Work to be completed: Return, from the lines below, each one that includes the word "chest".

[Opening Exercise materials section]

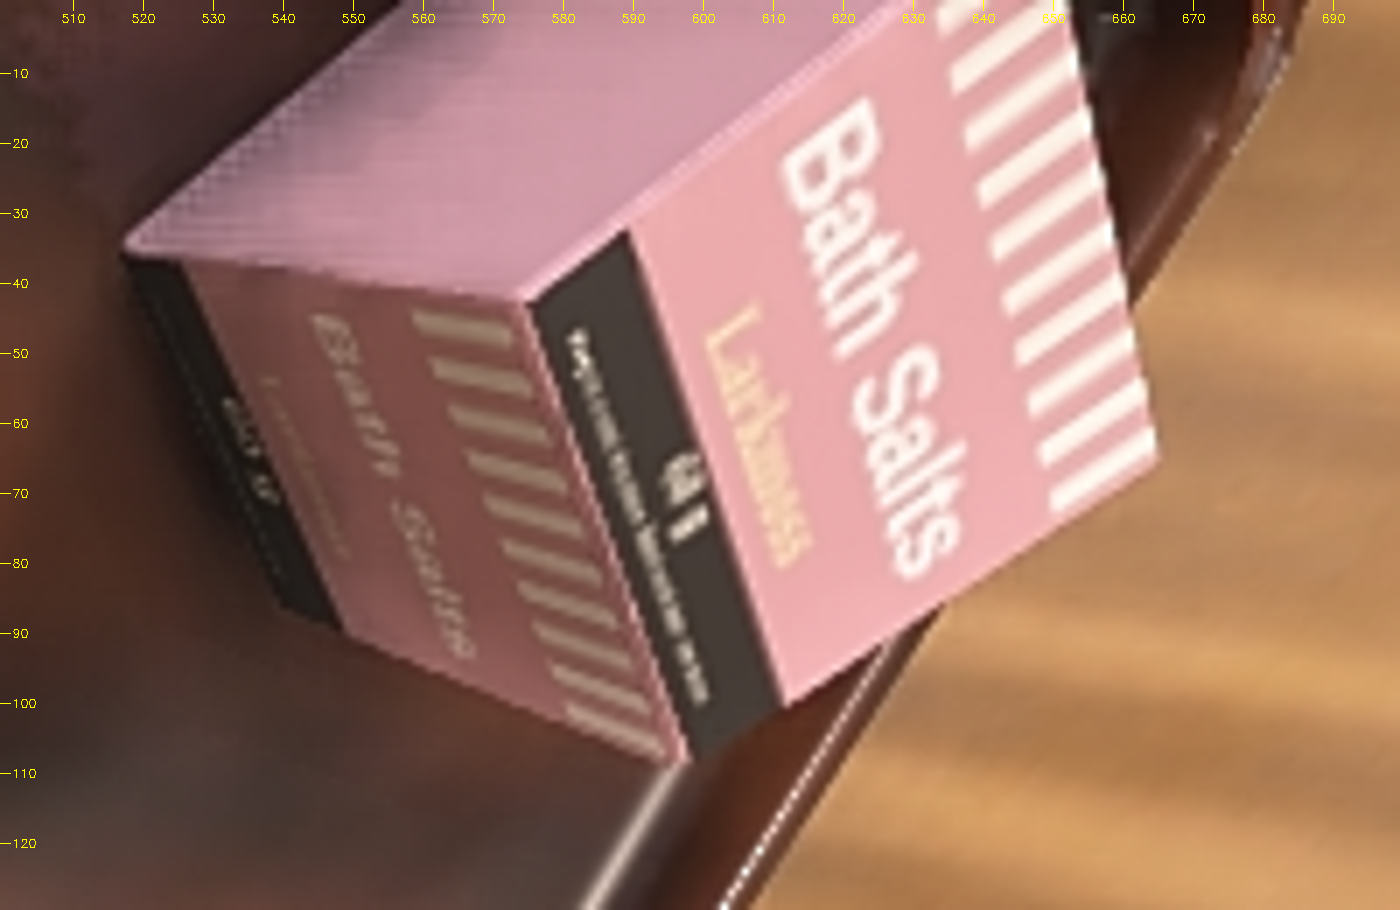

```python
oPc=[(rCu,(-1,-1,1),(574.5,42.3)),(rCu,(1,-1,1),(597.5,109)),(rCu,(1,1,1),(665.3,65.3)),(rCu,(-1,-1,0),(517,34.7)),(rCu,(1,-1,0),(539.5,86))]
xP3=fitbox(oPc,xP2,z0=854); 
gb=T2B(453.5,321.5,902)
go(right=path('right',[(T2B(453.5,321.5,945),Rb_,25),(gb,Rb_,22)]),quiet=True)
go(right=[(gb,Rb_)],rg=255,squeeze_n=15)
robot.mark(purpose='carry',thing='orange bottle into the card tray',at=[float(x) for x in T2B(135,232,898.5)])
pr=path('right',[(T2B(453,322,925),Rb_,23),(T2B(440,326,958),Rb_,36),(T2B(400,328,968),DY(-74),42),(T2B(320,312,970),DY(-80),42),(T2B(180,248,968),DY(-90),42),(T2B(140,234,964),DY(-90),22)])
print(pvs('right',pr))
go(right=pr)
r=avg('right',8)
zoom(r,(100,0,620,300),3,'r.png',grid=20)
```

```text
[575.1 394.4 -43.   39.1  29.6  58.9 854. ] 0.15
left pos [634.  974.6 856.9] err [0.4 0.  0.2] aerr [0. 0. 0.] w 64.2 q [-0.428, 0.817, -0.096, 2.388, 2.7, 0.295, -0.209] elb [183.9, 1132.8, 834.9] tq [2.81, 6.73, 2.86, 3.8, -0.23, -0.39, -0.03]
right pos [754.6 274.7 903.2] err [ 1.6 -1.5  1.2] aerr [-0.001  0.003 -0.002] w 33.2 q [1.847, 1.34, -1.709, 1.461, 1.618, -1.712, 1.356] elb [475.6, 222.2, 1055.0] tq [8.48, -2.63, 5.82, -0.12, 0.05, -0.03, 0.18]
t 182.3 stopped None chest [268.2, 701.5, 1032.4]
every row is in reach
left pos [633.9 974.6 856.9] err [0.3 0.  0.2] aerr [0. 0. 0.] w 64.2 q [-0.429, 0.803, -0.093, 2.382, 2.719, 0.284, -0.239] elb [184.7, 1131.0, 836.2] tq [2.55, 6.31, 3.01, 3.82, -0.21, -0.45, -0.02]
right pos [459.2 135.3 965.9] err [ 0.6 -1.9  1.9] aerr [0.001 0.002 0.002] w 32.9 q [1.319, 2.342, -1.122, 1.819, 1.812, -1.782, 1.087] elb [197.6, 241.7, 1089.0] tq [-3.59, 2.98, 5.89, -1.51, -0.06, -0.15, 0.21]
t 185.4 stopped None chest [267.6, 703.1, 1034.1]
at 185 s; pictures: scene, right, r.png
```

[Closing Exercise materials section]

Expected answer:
t 182.3 stopped None chest [268.2, 701.5, 1032.4]
t 185.4 stopped None chest [267.6, 703.1, 1034.1]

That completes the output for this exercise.